Очевидно, Гучков мог рассчитывать на помощь Гурко. Но в момент назначения Гурко Гучков лечился в Кисловодске, его болезнь продлилась до 20 декабря, к тому времени Дума уже была распущена на рождественские каникулы, и приходилось ждать открытия сессии – 12 января 1917 г. Вскоре открытие было отложено до 14 февраля, и эта дата была установлена как окончательная дата переворота, «…о выступлении в день 14 февраля говорили всюду и открыто как о непременном, решенном деле, – пишет Шляпников. – Подготовляла ли буржуазия некоторый военный переворот к этому моменту, используя возбужденное состояние города и оппозиционное настроение командного состава, решить нам тогда было трудно».
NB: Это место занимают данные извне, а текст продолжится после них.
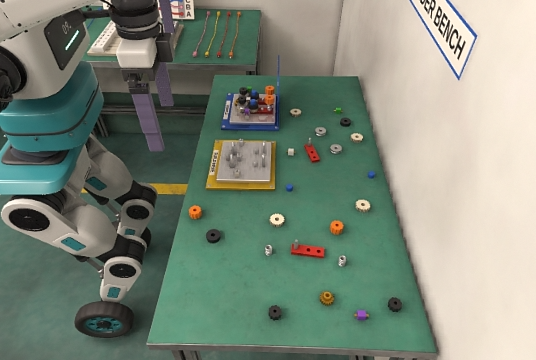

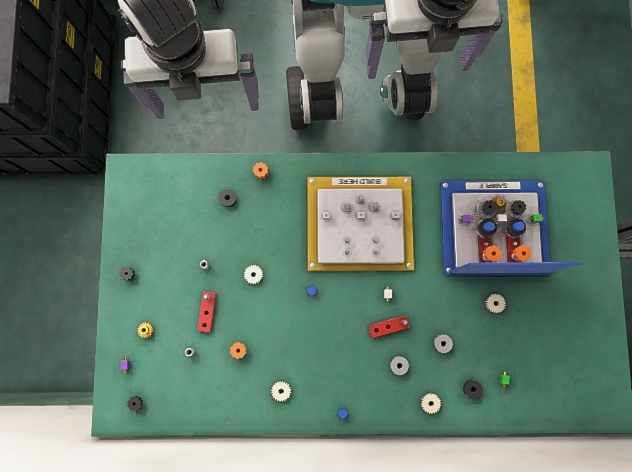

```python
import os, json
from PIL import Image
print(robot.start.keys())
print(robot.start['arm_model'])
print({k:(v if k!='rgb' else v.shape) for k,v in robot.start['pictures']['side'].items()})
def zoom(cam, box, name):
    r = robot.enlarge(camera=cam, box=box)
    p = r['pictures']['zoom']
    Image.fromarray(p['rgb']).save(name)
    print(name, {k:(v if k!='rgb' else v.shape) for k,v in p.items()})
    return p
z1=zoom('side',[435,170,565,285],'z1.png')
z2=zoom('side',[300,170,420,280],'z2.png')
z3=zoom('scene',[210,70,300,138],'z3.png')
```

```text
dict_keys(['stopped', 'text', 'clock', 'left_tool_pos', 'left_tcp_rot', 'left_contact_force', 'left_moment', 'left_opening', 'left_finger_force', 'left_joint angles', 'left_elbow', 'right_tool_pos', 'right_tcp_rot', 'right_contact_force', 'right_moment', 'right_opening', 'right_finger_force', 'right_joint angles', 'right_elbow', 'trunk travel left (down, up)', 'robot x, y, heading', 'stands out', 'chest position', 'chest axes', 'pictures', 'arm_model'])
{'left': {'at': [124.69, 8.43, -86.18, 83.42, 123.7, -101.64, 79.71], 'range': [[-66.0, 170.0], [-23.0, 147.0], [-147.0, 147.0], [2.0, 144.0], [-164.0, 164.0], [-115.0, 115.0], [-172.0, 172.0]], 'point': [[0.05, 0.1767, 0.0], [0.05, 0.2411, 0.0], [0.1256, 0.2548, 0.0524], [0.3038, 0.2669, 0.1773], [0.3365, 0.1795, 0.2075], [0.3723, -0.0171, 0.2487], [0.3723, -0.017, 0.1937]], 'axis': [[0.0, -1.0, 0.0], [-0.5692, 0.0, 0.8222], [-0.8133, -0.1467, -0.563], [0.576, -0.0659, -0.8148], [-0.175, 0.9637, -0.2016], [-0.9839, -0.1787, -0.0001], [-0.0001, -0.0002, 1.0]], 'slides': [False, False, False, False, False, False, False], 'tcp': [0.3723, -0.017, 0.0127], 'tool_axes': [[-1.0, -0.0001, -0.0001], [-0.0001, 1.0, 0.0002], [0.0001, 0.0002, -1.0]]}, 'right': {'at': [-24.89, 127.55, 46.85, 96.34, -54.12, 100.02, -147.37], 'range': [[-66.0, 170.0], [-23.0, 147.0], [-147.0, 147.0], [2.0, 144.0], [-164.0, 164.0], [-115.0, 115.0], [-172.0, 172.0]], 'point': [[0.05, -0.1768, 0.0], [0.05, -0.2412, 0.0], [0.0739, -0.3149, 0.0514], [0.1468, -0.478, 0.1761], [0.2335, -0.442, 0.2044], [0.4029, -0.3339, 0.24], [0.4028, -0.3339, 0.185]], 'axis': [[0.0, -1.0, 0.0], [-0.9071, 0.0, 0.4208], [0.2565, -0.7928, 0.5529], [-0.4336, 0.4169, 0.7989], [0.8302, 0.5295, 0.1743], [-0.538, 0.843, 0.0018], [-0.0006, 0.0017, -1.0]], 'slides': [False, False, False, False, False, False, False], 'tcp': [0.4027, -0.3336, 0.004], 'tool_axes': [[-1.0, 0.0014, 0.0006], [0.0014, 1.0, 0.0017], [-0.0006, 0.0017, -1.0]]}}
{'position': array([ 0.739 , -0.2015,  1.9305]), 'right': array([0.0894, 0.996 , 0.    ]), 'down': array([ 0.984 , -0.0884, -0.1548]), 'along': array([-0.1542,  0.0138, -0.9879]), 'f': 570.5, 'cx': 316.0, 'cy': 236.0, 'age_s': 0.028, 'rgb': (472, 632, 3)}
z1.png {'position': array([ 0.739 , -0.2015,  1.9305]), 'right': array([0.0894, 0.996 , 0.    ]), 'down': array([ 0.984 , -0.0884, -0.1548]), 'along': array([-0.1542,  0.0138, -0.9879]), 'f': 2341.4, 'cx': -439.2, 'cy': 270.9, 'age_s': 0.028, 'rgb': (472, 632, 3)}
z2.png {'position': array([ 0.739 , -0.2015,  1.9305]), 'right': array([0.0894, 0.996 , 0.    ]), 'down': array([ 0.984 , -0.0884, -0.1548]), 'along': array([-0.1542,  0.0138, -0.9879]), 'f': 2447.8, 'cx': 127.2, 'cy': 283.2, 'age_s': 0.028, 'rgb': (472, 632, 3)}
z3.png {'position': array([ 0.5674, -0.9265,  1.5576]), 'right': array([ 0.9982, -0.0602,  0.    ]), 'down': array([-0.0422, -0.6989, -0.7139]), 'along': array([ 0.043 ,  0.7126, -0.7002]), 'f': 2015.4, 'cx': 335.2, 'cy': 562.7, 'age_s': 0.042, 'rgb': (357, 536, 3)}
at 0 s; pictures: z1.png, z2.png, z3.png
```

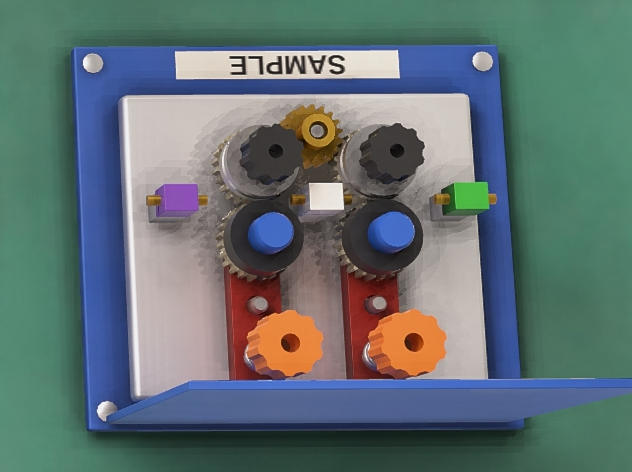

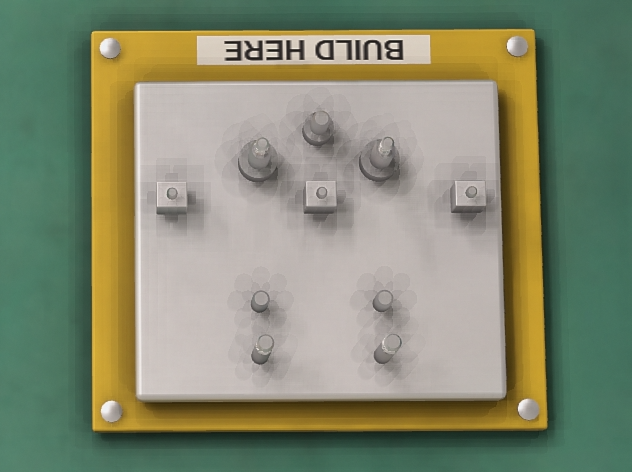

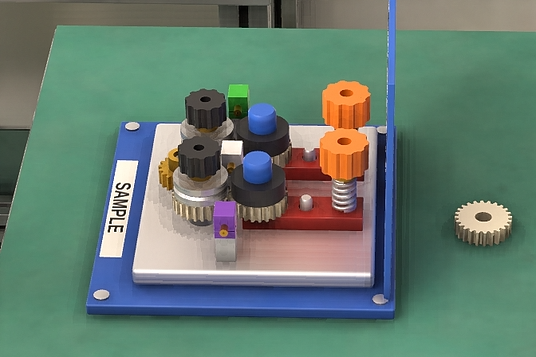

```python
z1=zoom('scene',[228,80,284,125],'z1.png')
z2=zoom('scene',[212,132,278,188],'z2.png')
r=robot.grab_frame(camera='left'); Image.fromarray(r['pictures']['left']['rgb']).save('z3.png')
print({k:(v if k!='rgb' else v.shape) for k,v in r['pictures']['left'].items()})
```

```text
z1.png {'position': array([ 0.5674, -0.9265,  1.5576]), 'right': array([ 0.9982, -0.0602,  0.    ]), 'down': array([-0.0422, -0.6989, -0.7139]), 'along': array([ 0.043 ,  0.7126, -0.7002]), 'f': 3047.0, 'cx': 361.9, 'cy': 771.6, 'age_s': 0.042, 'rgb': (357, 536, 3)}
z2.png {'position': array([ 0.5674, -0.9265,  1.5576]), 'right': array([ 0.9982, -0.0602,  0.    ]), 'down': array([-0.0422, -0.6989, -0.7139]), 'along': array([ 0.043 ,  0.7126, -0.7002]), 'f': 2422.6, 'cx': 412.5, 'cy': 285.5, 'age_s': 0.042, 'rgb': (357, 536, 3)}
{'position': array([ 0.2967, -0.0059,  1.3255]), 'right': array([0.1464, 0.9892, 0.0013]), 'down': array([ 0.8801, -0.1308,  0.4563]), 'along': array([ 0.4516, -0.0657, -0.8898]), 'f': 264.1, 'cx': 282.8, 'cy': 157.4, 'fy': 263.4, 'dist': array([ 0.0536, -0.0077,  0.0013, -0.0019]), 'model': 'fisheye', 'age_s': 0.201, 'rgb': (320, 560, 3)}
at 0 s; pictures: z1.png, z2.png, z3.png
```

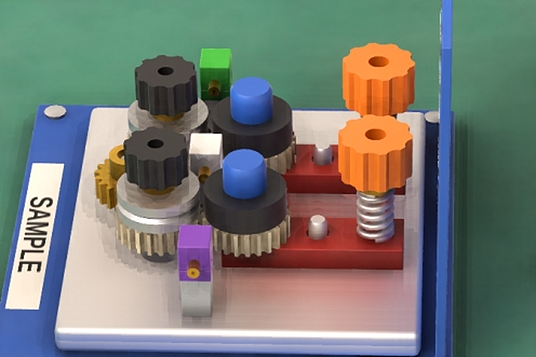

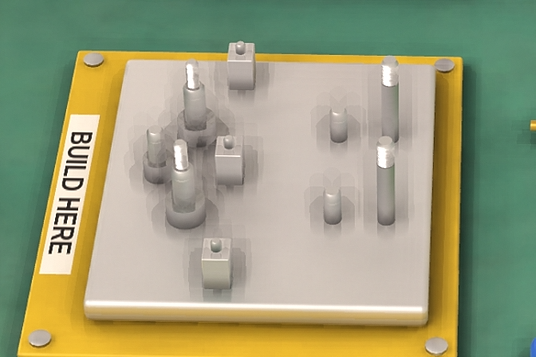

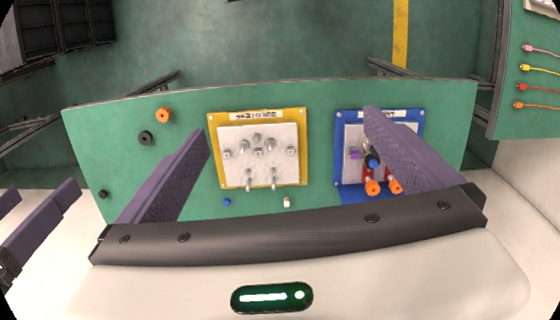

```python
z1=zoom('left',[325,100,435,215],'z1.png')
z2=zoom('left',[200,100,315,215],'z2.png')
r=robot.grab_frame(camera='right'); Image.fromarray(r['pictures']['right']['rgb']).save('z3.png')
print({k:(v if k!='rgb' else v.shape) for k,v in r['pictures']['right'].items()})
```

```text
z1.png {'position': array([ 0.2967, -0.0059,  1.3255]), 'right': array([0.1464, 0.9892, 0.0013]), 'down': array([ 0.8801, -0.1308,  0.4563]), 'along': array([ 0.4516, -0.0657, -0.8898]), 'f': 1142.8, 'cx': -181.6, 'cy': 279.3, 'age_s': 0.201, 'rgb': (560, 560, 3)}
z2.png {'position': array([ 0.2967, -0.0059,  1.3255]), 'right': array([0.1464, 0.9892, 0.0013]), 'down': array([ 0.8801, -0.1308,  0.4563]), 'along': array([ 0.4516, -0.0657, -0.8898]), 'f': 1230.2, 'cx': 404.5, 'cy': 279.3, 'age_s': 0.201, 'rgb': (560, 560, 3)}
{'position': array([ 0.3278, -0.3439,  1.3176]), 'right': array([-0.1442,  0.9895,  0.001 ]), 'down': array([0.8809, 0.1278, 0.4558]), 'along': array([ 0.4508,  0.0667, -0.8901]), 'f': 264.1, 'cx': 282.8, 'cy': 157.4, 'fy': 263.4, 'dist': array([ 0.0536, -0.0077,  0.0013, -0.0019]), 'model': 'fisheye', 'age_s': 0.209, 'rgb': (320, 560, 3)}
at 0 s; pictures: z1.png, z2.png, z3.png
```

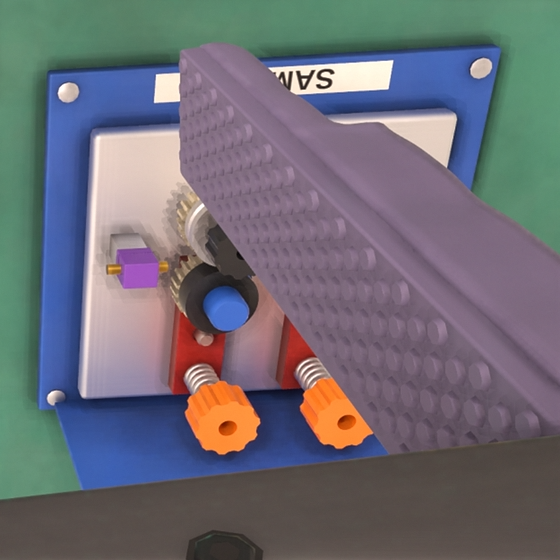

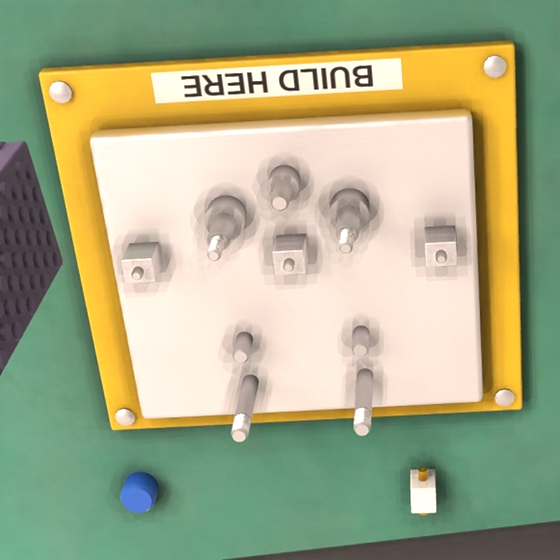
Переворот должен был начаться с выступления рабочих, организованного рабочей группой ЦВПК. Так как в составе рабочей группы были агенты тайной полиции, то вся часть плана, отведенная рабочей группе, тут же появилась в секретном докладе начальника охранного отделения ген. Глобачева: «Дав время рабочей массе самостоятельно обсудить задуманное, представители рабочей группы лично и через созданную ею особую “пропагандистскую коллегию” должны организовать ряд массовых собраний по фабрикам и заводам столицы и, выступая на таковых, предложить рабочим прекратить работу в день открытия заседаний Государственной думы – 14 февраля сего года – и, под видом мирно настроенной манифестации, проникнуть ко входу в Таврический дворец. Здесь, вызвав на улицу председателя Государственной думы и депутатов, рабочие, в лице своих представителей, должны громко и открыто огласить принятые на предварительных массовых собраниях резолюции с выражениями их категорической решимости поддержать Государственную думу в ее борьбе с ныне существующим правительством».
Доклад датирован 26 января 1917 г.; на следующий день рабочая группа была арестована. «Арест рабочей группы, – пишет Глобачев, – произвел ошеломляющее действие на ЦВПК и в особенности на Гучкова, у которого, как говорится, была выдернута скамейка из-под ног: связующее звено удалено, и сразу обрывалась связь центра с рабочими кругами. Этого Гучков перенести не мог; всегда в высшей степени осторожный в своих замыслах, он в эту минуту потерял самообладание». Гучков и Коновалов обратились с протестом к кн. Голицыну, доказывая ему, что рабочая группа не замышляла переворота. «Если бы вам приходилось арестовывать людей за оппозиционное настроение, то вам всех нас пришлось бы арестовать», – сказал Гучков. Голицын к протесту «отнесся благосклонно», но рабочую группу не освободил. Гучков с Коноваловым выступали с протестом в прессе, а Коновалов 17 февраля 1917 г. еще и в Государственной думе. «Рабочей группе приписывают стремление осуществить не что другое, как превращение России в социал-демократическую республику, – говорил Коновалов. – Абсурдность этого обвинения настолько очевидна, что может исключительно свидетельствовать об умственном убожестве тех носителей своеволия…» и т. д.